Estimated reading time: 4 minutes
During Black History Month, I attended a panel hosted by Howard University featuring Dr. Ibram X. Kendi’s Spring Inclusive Growth and Racial Equity Thought Leadership Lecture Series.
My decision to brave DC’s grey chill that morning had wavered until the last minute—and now, sitting in an auditorium dotted with just a handful of others, watching Dr Kendi command the vast emptiness around him, I understood why something inside me had insisted I be there.
In recent years, especially highlighted in the first quarter of 2025, there have been significant changes in how organisations approach diversity, equity, and inclusion (DEI). Following the surge of commitments made after George Floyd’s murder, we are now observing a noticeable decline – a “pivot” in these efforts in many areas. This shift has been on my mind lately, especially after reflecting on insights from Dr. Ibram X. Kendi.
The Dual Nature of Institutional Commitment
As Dr. Kendi points out during the lecture, “You have some institutions who only put into place programs to diversify those institutions, to project to the world that they care about diversity, and those institutions weren’t necessarily serious to begin with.”
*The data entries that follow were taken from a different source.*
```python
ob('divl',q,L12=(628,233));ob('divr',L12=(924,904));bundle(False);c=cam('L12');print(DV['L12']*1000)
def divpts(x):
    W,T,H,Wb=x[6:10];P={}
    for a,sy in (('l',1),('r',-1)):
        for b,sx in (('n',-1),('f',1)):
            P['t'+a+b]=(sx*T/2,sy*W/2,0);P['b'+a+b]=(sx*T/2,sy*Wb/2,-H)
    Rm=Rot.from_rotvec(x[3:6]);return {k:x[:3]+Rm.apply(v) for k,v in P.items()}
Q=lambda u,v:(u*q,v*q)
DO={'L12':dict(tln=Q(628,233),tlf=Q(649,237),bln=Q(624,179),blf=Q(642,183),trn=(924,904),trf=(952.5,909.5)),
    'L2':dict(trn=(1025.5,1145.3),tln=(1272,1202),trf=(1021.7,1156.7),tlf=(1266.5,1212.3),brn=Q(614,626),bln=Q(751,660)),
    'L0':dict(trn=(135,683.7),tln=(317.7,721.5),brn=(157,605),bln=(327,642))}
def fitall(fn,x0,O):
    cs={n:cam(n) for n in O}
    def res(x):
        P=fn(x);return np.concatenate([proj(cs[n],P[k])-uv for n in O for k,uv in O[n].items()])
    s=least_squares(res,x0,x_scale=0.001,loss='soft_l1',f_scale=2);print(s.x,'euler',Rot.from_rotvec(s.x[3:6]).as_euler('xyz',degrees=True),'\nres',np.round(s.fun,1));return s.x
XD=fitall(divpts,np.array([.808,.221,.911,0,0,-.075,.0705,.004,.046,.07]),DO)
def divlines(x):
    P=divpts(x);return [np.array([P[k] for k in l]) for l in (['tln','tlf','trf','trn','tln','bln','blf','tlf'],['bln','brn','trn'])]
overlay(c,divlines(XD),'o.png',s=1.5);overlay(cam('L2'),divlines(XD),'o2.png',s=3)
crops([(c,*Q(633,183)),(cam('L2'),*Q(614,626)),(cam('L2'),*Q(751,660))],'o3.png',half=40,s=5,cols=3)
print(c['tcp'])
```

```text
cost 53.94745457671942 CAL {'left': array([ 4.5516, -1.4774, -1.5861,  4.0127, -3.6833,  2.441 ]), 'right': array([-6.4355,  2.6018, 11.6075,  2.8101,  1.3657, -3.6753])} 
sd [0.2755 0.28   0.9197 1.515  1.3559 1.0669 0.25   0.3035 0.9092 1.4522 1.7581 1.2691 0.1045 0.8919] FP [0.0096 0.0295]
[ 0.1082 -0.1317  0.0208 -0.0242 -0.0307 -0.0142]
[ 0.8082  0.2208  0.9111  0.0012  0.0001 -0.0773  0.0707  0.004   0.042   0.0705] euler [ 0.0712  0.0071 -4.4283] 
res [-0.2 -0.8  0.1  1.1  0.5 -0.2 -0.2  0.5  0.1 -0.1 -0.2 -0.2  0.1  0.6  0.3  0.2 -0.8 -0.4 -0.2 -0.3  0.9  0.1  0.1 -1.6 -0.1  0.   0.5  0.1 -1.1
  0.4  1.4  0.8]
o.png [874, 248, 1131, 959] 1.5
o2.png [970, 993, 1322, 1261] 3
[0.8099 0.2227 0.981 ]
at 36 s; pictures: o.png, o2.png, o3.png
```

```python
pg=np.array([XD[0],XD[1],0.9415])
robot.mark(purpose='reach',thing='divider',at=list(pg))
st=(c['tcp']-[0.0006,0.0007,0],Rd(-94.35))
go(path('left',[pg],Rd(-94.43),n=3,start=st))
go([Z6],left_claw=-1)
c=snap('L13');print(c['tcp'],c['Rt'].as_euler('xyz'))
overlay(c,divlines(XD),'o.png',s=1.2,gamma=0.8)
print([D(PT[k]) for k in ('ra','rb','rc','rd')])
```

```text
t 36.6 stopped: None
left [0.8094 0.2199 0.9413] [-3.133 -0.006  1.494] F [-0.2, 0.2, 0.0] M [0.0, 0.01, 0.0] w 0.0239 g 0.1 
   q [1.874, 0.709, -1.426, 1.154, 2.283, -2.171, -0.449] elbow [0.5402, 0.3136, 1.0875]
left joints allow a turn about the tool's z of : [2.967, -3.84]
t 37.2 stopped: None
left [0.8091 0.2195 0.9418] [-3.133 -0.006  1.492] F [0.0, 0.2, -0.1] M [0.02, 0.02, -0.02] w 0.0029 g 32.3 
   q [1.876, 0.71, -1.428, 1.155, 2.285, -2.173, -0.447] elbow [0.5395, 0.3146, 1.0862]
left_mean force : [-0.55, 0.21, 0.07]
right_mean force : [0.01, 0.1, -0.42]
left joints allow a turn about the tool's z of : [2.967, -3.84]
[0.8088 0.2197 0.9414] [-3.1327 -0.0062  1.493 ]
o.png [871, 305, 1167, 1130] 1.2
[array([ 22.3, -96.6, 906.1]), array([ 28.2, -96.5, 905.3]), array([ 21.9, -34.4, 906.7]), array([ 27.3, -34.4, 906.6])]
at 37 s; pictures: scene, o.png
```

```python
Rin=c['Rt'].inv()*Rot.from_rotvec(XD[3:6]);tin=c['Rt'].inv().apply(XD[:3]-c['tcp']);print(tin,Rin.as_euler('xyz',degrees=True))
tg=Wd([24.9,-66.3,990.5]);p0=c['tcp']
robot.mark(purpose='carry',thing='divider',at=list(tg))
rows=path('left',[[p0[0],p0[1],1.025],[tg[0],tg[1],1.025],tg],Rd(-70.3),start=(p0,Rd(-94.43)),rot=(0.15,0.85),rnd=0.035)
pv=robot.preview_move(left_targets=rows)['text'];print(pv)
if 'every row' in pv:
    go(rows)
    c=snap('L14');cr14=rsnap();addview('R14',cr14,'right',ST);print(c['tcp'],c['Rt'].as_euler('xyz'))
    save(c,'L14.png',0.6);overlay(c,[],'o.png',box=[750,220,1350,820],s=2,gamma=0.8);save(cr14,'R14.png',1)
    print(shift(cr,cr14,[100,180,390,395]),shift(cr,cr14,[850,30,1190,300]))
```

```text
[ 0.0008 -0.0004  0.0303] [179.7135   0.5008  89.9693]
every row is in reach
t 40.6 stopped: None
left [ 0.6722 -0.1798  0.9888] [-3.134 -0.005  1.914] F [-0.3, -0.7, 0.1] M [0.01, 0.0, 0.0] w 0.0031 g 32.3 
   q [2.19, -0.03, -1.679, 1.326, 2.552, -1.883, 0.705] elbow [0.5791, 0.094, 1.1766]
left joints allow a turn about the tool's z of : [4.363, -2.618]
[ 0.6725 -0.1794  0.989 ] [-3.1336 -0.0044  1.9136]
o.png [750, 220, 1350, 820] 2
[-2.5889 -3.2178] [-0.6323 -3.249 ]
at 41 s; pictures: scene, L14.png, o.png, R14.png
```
Performative DEI: Optics over Impact.
These organizations created DEI policies as public relations stunts, and when the environment changed, they changed accordingly.
In contrast, Kendi notes that other organisations approached diversity pragmatically: “They actually reviewed all the research studies that find that when you have a company or even a team with more women and people of colour, that team is more efficient and more profitable.”
These companies, driven by evidence-based decision-making rather than merely public perception, have primarily maintained their commitment to diverse workplaces.
Beyond Surface-Level DEI: The Fearless Futures Approach
The Fearless Futures White Paper, DEI Disrupted: The Blueprint For DEI Worth Doing emphasizes that organizations should shift away from surface-level initiatives and toward measuring concrete outcomes that demonstrate meaningful impact.
Organizations should essentially move beyond food, fun and flags.
Their paper argues that effective diversity, equity, and inclusion work must be evaluated based on tangible results that create systemic change rather than performative actions.
Organizations should establish clear metrics to assess whether their DEI efforts are genuinely transforming structures of inequity and creating more just environments for all stakeholders, particularly those from marginalized groups. By centering outcome measurement, organizations can better determine if their DEI strategies are achieving substantive progress or merely maintaining the appearance of commitment without addressing underlying issues of power and privilege.
“research indicates a significant amount of [DEI] programming and activity delivered under the DEI banner in recent years has failed to demonstrate effectiveness of measurable impact.” (Dobin and Kalev 2016)
Beyond Simple Narratives
What strikes me most is how Dr. Kendi challenges our understanding of racism and, by extension, the work of DEI. He argues that we’ve projected racism “too simplistically” as merely “a phenomenon that hurts people of colour and helps white people” when the reality is “much more complicated.”
This nuanced perspective invites us to move beyond reductive narratives about DEI work. It’s not simply about helping one group at the expense of another but about creating systems where everyone can thrive.
The Transformation Challenge
Perhaps the most profound insight for DEI practitioners comes from Dr. Kendi’s observation about racism’s constantly evolving nature: “To be anti-racist is to recognise that transformation is needed, which then forces you as an individual to constantly want to understand the new developments.”
In DEI work, we must continually educate ourselves and adapt our approaches as social contexts change. What worked in 2020 may not address the challenges of 2025.
Looking Forward
Reflecting on DEI’s current state, I’m reminded of Kendi’s “duelling marches” concept—the ongoing tension between progress and resistance. Rather than seeing our current moment as a triumph or a failure, we might better understand it as part of this historical pattern of advancement and pushback.
For those of us committed to creating more equitable systems, the challenge is to move beyond superficial initiatives, ground our work in evidence and data, and remain adaptable to new manifestations of inequity. Only then can we ensure that DEI work transcends trends and creates lasting change.